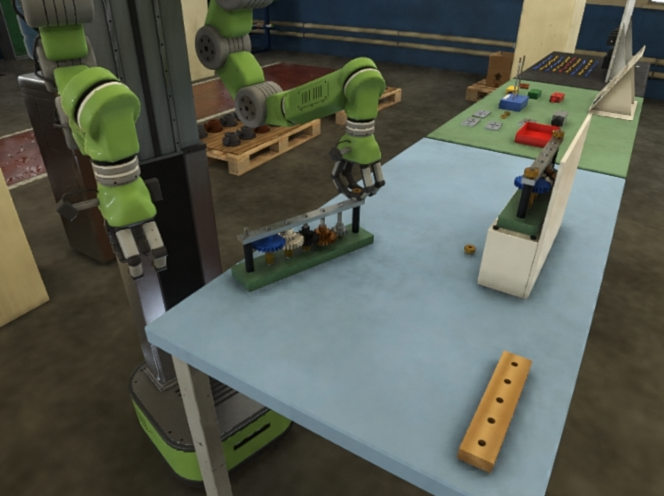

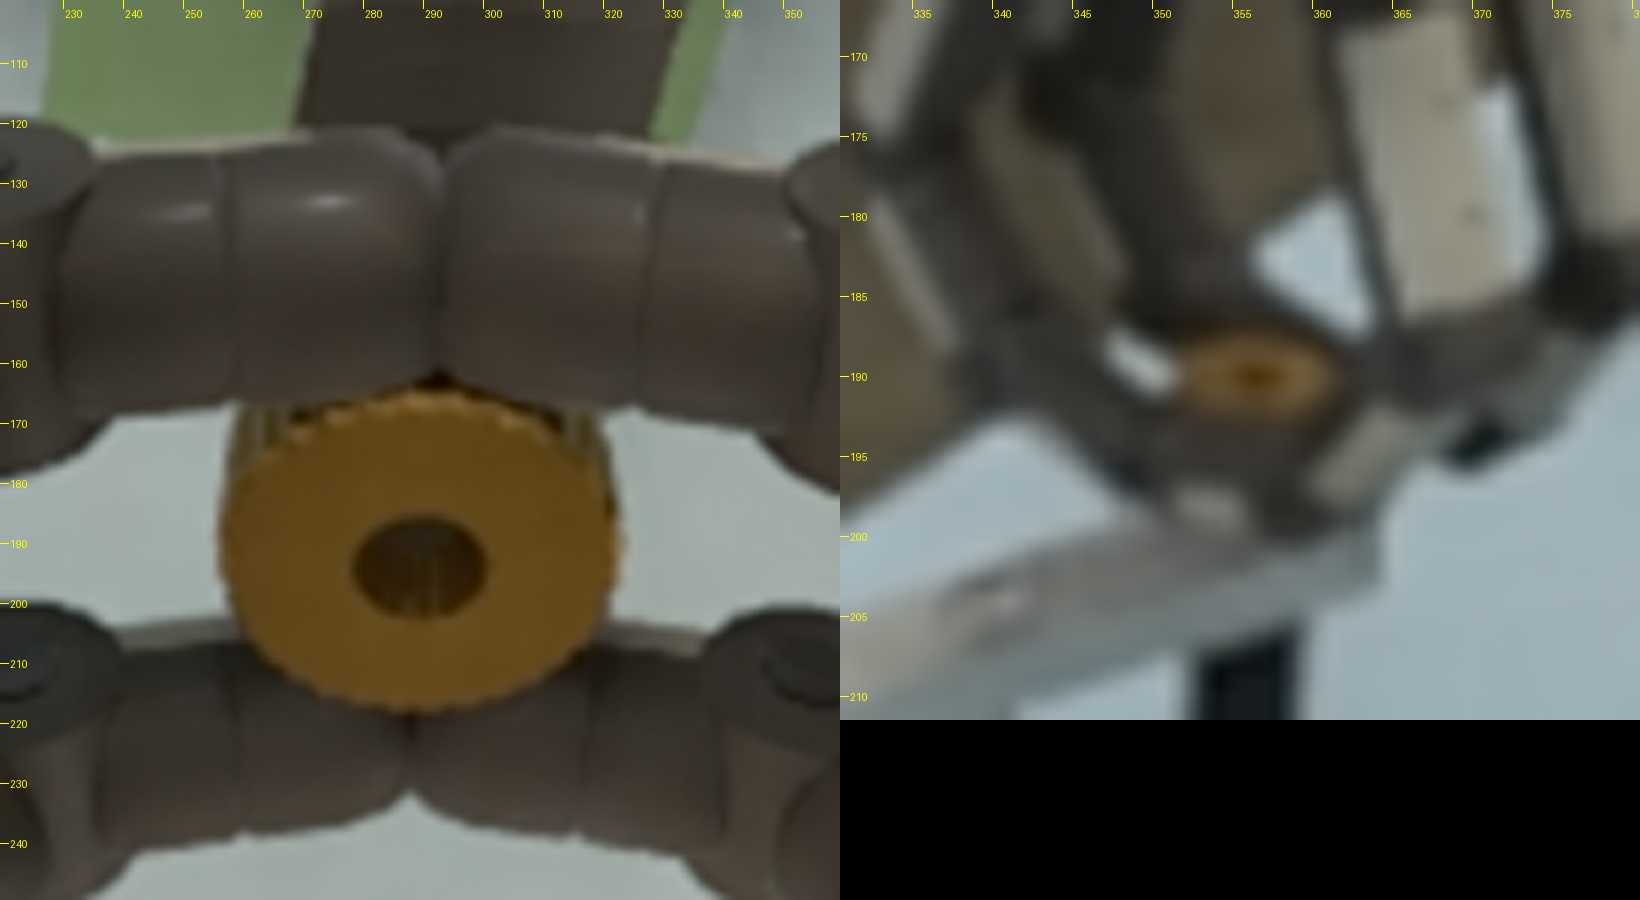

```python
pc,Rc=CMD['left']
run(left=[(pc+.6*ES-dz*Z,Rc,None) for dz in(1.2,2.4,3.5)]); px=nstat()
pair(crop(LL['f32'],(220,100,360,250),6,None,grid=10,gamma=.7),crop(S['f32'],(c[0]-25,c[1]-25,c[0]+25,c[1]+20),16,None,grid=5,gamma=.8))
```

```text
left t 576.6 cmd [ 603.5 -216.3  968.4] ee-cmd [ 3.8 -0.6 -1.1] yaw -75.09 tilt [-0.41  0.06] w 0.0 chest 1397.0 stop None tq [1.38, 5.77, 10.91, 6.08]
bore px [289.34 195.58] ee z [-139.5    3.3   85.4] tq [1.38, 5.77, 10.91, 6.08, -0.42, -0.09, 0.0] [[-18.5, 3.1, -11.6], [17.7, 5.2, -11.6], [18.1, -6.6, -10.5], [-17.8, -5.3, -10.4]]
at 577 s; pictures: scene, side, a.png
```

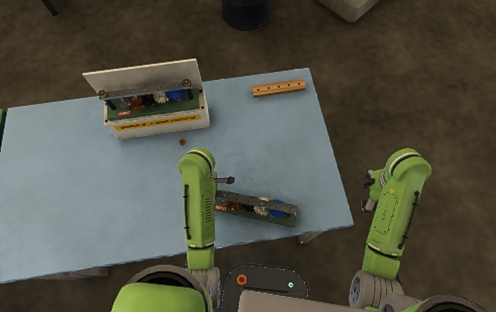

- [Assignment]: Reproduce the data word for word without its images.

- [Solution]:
```python
pc,Rc=CMD['left']
run(left=[(pc+.6*ES-dz*Z,Rc,None) for dz in(1.2,2.4,3.5)]); px=nstat()
pair(crop(LL['f32'],(220,100,360,250),6,None,grid=10,gamma=.7),crop(S['f32'],(c[0]-25,c[1]-25,c[0]+25,c[1]+20),16,None,grid=5,gamma=.8))
```

```text
left t 576.6 cmd [ 603.5 -216.3  968.4] ee-cmd [ 3.8 -0.6 -1.1] yaw -75.09 tilt [-0.41  0.06] w 0.0 chest 1397.0 stop None tq [1.38, 5.77, 10.91, 6.08]
bore px [289.34 195.58] ee z [-139.5    3.3   85.4] tq [1.38, 5.77, 10.91, 6.08, -0.42, -0.09, 0.0] [[-18.5, 3.1, -11.6], [17.7, 5.2, -11.6], [18.1, -6.6, -10.5], [-17.8, -5.3, -10.4]]
at 577 s; pictures: scene, side, a.png
```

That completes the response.